What I need to do is set it up so that I can search Category and
Subcategory with one .find call. So:

Category.find(:all, <etc)

will find categories and subcategories.

Now, I believe this can be done by making Subcategory a subclass of
Category. Am I right? Unfortunately, there's almost nothing in AWD about
subclasses and has_many relationships, so I'm lost. I tried to just
change Subcategory to extend Category in the model, but that led to
errors (no such field: "categories.category_id"). What else do I need to
change to allow Subcategory to extend Category and also belong_to a
category?

Thanks,

Adam
Jeff Everett (Guest)
on 2006-04-16 00:49
(Received via mailing list)
Adam,

I would probably do this with a single table that references itself,
rather than have a new model Subcategory extend from Category.
Basically you just need a categories table that contains a parent_id
column referring to another row in that same table. There is a brief
discussion of this at:

http://wiki.rubyonrails.com/rails/pages/HowToCreat...

It is also discussed in AWD ( ~ page 255 ) when they go over "Acts As
Tree".

Hope that helps,

Jeff
Matthew P. (Guest)
on 2006-04-16 00:49
(Received via mailing list)
On Sat, Apr 15, 2006 at 10:07:10PM +0200, Adam B. wrote:
>
> Now, I believe this can be done by making Subcategory a subclass of
> Category.
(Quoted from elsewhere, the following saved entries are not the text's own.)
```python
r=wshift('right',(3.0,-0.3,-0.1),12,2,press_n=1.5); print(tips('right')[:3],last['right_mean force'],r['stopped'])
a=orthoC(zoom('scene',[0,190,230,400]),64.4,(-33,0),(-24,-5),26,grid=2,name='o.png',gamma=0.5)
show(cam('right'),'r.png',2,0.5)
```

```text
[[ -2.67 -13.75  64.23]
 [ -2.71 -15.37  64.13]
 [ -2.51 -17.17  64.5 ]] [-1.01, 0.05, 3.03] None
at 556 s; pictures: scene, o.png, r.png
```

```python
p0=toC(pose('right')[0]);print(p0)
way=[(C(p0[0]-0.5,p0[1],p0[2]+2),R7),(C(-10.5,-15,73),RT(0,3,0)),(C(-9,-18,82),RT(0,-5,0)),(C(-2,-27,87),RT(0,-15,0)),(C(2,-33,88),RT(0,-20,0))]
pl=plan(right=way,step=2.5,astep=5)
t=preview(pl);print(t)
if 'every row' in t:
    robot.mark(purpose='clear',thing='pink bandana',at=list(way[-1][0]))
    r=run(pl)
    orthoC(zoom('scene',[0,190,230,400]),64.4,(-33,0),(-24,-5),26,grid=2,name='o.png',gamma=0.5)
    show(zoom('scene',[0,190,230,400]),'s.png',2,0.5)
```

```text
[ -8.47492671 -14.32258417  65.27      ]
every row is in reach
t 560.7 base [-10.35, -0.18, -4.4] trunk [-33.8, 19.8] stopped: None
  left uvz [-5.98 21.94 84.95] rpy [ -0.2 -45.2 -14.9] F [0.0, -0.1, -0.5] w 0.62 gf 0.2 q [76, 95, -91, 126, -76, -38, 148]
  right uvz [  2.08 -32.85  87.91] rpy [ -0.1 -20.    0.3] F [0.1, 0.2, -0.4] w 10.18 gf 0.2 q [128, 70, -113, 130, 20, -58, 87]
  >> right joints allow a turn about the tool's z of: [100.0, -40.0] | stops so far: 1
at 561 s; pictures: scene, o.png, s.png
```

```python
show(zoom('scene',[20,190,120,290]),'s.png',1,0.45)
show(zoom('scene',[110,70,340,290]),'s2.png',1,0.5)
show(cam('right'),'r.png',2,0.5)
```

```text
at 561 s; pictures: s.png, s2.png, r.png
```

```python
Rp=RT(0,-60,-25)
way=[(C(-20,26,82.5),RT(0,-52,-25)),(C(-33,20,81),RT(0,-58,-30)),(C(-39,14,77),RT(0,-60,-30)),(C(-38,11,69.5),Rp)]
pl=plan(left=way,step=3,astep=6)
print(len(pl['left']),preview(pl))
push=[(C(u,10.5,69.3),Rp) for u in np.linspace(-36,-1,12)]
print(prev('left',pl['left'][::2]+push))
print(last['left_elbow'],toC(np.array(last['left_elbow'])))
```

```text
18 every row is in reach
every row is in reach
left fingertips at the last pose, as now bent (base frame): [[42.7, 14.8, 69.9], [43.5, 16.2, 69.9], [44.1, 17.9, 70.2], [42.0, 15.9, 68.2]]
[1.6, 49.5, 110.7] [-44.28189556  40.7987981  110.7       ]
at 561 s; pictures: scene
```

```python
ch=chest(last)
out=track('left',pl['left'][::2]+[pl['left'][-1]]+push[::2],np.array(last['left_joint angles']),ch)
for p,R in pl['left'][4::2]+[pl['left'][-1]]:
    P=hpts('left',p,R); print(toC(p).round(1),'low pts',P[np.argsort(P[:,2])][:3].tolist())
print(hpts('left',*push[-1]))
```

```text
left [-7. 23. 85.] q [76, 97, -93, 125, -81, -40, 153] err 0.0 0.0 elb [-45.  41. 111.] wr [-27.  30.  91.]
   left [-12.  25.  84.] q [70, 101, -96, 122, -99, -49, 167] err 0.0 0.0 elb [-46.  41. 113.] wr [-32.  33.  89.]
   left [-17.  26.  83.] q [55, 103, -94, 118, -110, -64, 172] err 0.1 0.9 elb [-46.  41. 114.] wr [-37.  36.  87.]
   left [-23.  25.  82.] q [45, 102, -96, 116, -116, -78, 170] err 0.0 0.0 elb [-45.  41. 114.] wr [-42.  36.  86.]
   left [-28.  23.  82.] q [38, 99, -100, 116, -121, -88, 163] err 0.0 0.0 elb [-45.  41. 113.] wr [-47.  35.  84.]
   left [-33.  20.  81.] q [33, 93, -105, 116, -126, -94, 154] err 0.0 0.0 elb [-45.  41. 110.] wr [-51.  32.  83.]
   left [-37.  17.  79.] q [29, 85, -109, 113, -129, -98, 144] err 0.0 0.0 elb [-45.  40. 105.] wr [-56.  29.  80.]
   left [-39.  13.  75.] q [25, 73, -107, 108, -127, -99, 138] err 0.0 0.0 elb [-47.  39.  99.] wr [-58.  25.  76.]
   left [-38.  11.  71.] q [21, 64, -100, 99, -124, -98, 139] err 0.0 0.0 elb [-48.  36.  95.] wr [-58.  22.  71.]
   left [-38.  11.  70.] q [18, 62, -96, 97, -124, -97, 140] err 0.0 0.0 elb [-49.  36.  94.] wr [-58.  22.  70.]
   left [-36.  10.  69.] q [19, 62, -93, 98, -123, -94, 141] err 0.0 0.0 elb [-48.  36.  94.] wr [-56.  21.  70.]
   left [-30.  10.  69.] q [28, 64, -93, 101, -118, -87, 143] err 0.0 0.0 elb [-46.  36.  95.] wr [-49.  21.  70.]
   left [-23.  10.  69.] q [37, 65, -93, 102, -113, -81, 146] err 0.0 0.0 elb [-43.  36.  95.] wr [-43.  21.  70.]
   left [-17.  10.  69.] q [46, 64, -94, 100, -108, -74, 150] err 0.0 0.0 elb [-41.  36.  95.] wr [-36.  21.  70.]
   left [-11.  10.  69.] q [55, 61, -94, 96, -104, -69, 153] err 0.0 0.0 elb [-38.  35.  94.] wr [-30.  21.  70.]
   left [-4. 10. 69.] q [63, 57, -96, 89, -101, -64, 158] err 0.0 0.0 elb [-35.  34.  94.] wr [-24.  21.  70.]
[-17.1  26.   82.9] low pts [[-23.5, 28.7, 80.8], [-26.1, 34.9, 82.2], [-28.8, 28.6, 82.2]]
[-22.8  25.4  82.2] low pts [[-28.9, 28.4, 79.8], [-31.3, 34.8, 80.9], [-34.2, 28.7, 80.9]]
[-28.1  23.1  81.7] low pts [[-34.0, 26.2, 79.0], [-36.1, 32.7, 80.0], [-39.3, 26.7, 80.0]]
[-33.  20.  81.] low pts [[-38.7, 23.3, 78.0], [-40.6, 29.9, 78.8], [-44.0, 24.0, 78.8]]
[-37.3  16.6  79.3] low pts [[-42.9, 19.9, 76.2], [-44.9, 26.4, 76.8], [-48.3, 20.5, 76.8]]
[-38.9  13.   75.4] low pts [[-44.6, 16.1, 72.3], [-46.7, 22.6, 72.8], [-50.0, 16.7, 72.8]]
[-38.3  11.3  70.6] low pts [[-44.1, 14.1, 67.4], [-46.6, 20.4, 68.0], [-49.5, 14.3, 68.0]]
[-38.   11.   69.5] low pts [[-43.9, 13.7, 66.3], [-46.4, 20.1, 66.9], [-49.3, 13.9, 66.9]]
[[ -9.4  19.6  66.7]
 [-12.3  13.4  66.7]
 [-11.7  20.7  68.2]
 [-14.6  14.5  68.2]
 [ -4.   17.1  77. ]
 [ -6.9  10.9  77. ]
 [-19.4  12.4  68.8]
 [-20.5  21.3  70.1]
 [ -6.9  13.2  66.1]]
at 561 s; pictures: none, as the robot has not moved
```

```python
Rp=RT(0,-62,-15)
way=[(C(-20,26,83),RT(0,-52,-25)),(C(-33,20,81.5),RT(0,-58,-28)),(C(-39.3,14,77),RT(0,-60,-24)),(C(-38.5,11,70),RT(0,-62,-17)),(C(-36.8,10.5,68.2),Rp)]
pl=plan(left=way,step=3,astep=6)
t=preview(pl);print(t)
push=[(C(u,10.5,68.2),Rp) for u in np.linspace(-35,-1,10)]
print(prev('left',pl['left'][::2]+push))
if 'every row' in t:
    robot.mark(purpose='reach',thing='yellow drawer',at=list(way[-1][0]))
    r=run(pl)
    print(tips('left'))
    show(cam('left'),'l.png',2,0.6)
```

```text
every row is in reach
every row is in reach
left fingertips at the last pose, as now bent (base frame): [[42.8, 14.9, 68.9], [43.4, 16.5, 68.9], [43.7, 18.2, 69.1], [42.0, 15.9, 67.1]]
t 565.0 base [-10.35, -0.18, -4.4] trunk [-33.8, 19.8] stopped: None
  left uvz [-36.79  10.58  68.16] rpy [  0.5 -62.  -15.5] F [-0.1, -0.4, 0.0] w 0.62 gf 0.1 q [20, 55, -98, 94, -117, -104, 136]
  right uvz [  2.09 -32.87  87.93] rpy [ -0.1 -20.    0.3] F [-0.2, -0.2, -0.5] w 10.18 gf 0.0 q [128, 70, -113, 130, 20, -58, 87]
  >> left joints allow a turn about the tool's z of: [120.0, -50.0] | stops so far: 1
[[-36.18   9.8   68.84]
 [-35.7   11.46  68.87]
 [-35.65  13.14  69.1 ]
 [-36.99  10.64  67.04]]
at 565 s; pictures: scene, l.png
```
Am I right?

Possibly-sorta, if when you say "subclass" you mean to use single-table
inheritance.  In that instance, yes, you can search Categories and also
get
matching subcategories, because STI is wonderfully intelligent about
that
sort of thing, like so:

CREATE TABLE categories (
  id INTEGER PRIMARY KEY,
  type VARCHAR(255) NOT NULL,
  name VARCHAR(255) NOT NULL,
  category_id INTEGER
);

class Category << ActiveRecord::Base
  has_many :subcategories
end

class SubCategory << Category
  belongs_to :category
end

(All that off the top of my head, so it might not be strictly correct)

Then, when you do a Category.find(), the SQL that will be generated will
include "WHERE type='Category' OR type='SubCategory'", while
SubCategory.find() will only have "WHERE type='SubCategory'".

Speaking structurally, though, I'm not sure that STI really describes
what
you're looking for.  I'd consider putting together my own
Category.find()
type method that also ran the find on the subcategories itself, or else
using something like acts_as_tree to do the whole thing (although I
don't
know if acts_as_tree has the searching capabilities you want -- I've
never
used it myself).

- Matt
Adam B. (Guest)
on 2006-04-16 01:50
Thanks guys!

-Adam
Alain R. (Guest)
on 2006-04-16 02:45
(Received via mailing list)
Adam
    > What I need to do is set it up so that I can search Category and
    > Subcategory with one .find call. So:
    > Category.find(:all, <etc)
    > will find categories and subcategories.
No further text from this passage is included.